Germ cell cancer (GCC). Two patients developed GCC (3.0%, incidence in male recipients 0.2%, one late‐onset seminoma [pT1R0 (clinical stage [CS] I with negative serum tumor markers), diagnosed at the age of 51], and one malignant trophoblastic teratoma (pT2R0 [CS III with elevation of lactate dehydrogenase]), diagnosed at the age of 26; Table 3). In both cases, induction therapy with ATG was performed, maintaining a combination of AZA/Ster at cancer diagnosis. The clinical appearance was a painless growth of unilateral testis in the first case and vomiting, nausea and dyspnoe in the second case (with a prior history of unilateral maldescensus testis). The seminoma was treated with two courses of carboplatin chemotherapy after orchidectomy without any deterioration of the kidney graft function and showed a progression‐free survival of almost 10 years. The patient with a teratoma had a systemically advanced disease at diagnosis with pulmonary and cerebral metastases and died shortly after orchidectomy.
Discussion
The present retrospective analysis comprises all de novo urological malignancies in RTR diagnosed over a period of 30 years and therefore provides, to our knowledge, the largest data set from a single transplant center assessing this issue. Notably, not only deceased donors, but also living donors and combined transplantations were recorded. The data therefore cover a very long period in the field of renal transplantation, which allowed us to collect and study a greater number of transplanted patients with urological neoplasms for appropriate follow‐up periods, and thereby temporally comprising the transition from older to more recently established immunosuppression regimes.
By now, there is no doubt that RTR bear a strikingly increased mortality risk when compared with the general population.( 8 , 20 ) Malignancies at large thereby represent an increasing cause of mortality, which even begins to overtake cardiovascular disease in some series (for a review see Marcen and references therein).( 21 ) Our registry data underscore this notion, demonstrating a cumulative cancer incidence of over 21%, which is high, also in light of other available data, but naturally depends on the duration of follow up after transplantation.( 20 , 22 , 23 , 24 )

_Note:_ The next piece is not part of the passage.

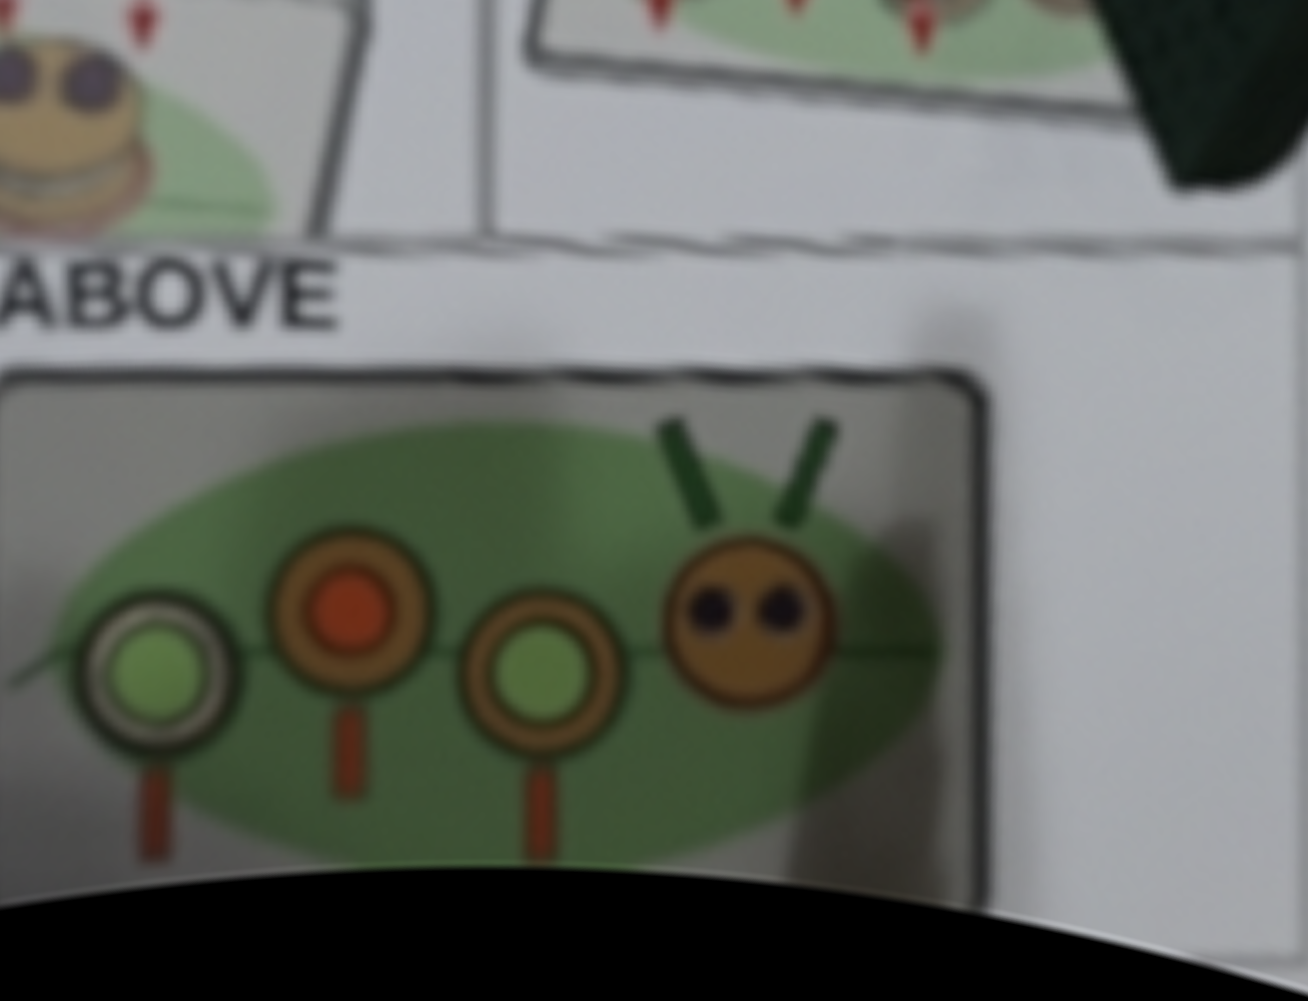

Of special interest, urological tumors in the body accounted for a remarkable proportion of all tumors occurring in RTR at our center, with 15.4% of the tumor entities registered, and ranging statistically in second place behind the known high‐incidence rates for skin cancers. Comparable statistical data have also been reported from other data records, identifying urological tumors as the second or third most common malignancies.( 22 , 23 , 25 , 26 ) Thus, in line with other reports, RTR hold a strikingly increased risk of developing urological neoplasms compared with the general population.( 24 )
The cumulative incidence rates for all urological tumors observed in our transplant collective are in the range of data obtained by others. A more recent investigation reported a 3.1% overall incidence of urological neoplasms, similar to the rates we observed in our study with 3.3%.( 27 ) Of note, analysis of the causes of death within RTR with urogenital tumors in our collective clearly reveals that urological tumors themselves account for the prevailing numbers of deaths, by far more than other non‐urological tumors or cardiovascular deaths.
In our investigation, renal cell cancer was the predominant urological tumor entity found, followed by transitional cell carcinoma and prostate carcinoma; a similar ranking was also observed in the UK transplant population.( 24 ) In contrast, prostate carcinoma was the most common de novo urological malignancy in RTR in a recent publication.( 27 ) Others also document prostate carcinoma and renal cell carcinoma as the most common genitourinary cancers after solid organ transplantation.( 25 ) However, renal cell cancer is mostly found to represent the prevailing urological neoplasm in RTR.( 16 )
One reason for the discrepancies with regard to the incidence of prostate carcinoma may lie in the fact that over‐ or underestimation of prostate carcinoma incidence according to applied PSA levels and consecutive indication for biopsy affect the diagnosis in different countries; however, this issue still remains unclear, as well as the true incidence of this malignancy in RT patients. Of note, information from Australia and New Zealand dialysis and transplant registry (ANZDATA) records( 20 ) did not reveal an increased risk for prostate carcinoma.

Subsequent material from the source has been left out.